Sou mãe por opção. Opção porque quis ficar grávida e opção porque defendo o direito das mulheres de não serem mães se assim quiserem. Não lembro de muitas reflexões minhas sobre o real significado da maternidade como espaço de reprodução do machismo antes de eu mesma ser mãe. Decidi, junto com meu companheiro, manter minha filha sob nossos cuidados exclusivos durante os mil primeiros dias. Somos donos de nossas agendas, eu deputada e ele músico, podemos nos revezar em nossas dinâmicas de trabalho. Decidi, também, seguir as recomendações da Organização Mundial de Saúde (OMS) e amamentar exclusivamente minha filha até os seis meses, prolongando a amamentação até o seu desmame natural.
Minha primeira reflexão foi sobre a licença maternidade.
A Assembleia gaúcha não concede licença de seis meses para as parlamentares (concede para as trabalhadoras). Por que? O regimento interno diz que o deputado dispõe de quatro meses de licença saúde sem que o suplente assuma. Como a posse do suplente significa perda de influência política, a criação de exceção para a licença maternidade não está em pauta. Também não está em pauta o aumento da licença paternidade (de apenas vinte e um dias!).
Voltei a trabalhar exatamente no dia em que Laura fez quatro meses. Era 27 de dezembro, o Governador havia convocado uma sessão extraordinária e fazia uns 40 graus em Porto Alegre. Bebês maiores amamentados sentem fome com muita frequência e, com o calor, precisam ser hidratados. Foi memorável as idas e vindas de meu companheiro Duca com Laura. Era uma da madrugada quando decidi que ele não a tiraria mais de casa, que não era justo ela ser amamentada no carro ou no banheiro ou na gritaria dos corredores. Foi ali também que percebi que há doze anos eu era submetida a processos de votação noturnos – e que iso era sexismo. Meus colegas, homens, não têm majoritariamente, nenhuma responsabilidade no ambiente privado, familiar, doméstico.

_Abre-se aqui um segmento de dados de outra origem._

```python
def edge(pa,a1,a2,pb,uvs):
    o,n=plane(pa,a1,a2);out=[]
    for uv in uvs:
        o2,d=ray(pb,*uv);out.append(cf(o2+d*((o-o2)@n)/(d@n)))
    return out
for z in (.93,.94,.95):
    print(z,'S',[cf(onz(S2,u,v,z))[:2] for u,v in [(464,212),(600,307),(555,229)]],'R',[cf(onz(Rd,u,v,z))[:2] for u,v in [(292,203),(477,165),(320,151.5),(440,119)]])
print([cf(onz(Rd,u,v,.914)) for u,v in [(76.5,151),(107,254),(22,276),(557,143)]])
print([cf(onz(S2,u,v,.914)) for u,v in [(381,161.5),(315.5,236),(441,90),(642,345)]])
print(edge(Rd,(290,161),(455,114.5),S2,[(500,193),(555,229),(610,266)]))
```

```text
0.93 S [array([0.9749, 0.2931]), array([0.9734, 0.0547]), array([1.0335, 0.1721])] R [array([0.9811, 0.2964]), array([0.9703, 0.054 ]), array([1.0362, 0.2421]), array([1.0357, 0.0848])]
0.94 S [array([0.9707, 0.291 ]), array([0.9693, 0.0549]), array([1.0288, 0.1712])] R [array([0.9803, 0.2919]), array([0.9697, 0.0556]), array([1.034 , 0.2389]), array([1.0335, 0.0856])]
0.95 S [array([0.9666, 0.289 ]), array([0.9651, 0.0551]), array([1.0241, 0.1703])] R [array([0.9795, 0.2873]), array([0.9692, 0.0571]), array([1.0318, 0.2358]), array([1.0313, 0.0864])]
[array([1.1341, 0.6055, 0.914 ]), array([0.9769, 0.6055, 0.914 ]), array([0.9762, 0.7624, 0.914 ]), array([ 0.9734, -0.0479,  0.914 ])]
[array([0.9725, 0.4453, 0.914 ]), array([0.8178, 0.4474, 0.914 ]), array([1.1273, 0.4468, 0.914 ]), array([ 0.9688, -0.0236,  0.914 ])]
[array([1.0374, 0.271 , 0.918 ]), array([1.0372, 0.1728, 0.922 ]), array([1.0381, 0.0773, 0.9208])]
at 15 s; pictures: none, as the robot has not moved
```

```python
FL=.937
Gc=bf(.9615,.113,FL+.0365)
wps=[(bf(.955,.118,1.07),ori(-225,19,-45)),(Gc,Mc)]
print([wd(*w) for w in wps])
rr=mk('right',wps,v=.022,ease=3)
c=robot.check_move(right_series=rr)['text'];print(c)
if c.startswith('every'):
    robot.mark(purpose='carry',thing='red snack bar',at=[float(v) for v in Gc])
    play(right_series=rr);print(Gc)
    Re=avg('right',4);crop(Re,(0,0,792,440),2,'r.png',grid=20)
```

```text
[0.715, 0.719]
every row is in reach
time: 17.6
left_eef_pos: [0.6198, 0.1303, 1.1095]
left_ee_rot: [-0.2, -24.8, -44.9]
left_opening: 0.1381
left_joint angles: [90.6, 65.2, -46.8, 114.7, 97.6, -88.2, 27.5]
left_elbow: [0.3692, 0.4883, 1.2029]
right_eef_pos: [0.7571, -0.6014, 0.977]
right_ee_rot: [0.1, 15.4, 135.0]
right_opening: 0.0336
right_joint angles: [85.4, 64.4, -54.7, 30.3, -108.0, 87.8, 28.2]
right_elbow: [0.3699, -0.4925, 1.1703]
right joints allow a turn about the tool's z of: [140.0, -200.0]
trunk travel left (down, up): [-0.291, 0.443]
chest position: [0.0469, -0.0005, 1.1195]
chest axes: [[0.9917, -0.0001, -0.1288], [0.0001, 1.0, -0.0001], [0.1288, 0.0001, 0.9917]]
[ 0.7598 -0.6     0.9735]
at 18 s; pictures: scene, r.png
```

A rotina no plenário dos parlamentos não acompanha a rotina de horários da família, pois aos homens não cabem responsabilidades corriqueiras como buscar os filhos na escola, por exemplo.
Depois disso, passei a ouvir conselhos para que não amamentasse na Assembleia, para que deixasse Laura numa creche. Nem vou escrever sobre a quantidade de opiniões que nós, mães, ouvimos sobre como devemos criar nossas filhas. Também não vou me alongar sobre a culpa sem fim que imputam a nós: se deixamos na creche, somos ruins; se deixamos em casa, não estaremos permitindo que convivam com crianças; se amamentamos, é errado; se damos leite, em pó também é.

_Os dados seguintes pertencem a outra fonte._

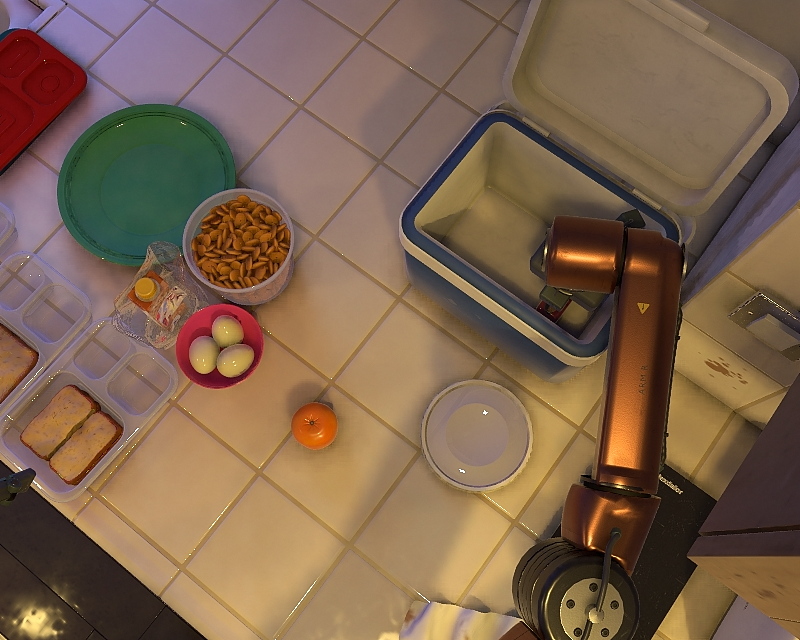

Vou me deter à percepção que toda a política é feita para a inexistência de mulheres em espaços de tomada de decisão e, principalmente, mulheres com filhos.
Toda ida com Laura a uma agenda, a uma sessão, a um compromisso virou, sem que eu percebesse, um gesto de resistência.
Um gesto de ousadia.
Percebi que, mesmo que eu explicasse que ela era amamentada, que ela estava feliz, agarrada comigo no sling, as pessoas se incomodavam com a presença dela. Na verdade, elas se incomodavam comigo. Comigo sendo mulher e mãe. Pois eu podia estar ali enquanto não dizia que o horário de almoço não era o correto para uma reunião, que depois das 21 horas preferia estar em casa para vê-la (nos dias em que a deixava com Duca), que a agenda de três dias deveria ter pausas para que ela respirasse.
À maternidade, tão “endeusada” pela sociedade, é reservado o espaço privado. A casa, a sala de amamentação. Percebi que o espaço público, sobretudo os espaços de poder, não tem espaço para nós. Por isso mesmo decidimos ficar. Eu e Laura. Para mostrar que lugar de mulher é em todo lugar. E qualquer lugar pode ser de qualquer mulher. Inclusive, das que decidem ser mães.
*Manuela d’Ávila é uma jornalista e política brasileira. filiada ao Partido Comunista do Brasil (PCdoB). Foi deputada federal pelo Rio Grande do Sul entre 2007 a 2015 e líder de seu partido na Câmara dos Deputados, em 2013. Exerce atualmente o mandato de deputada estadual em seu estado. É mãe de Laura.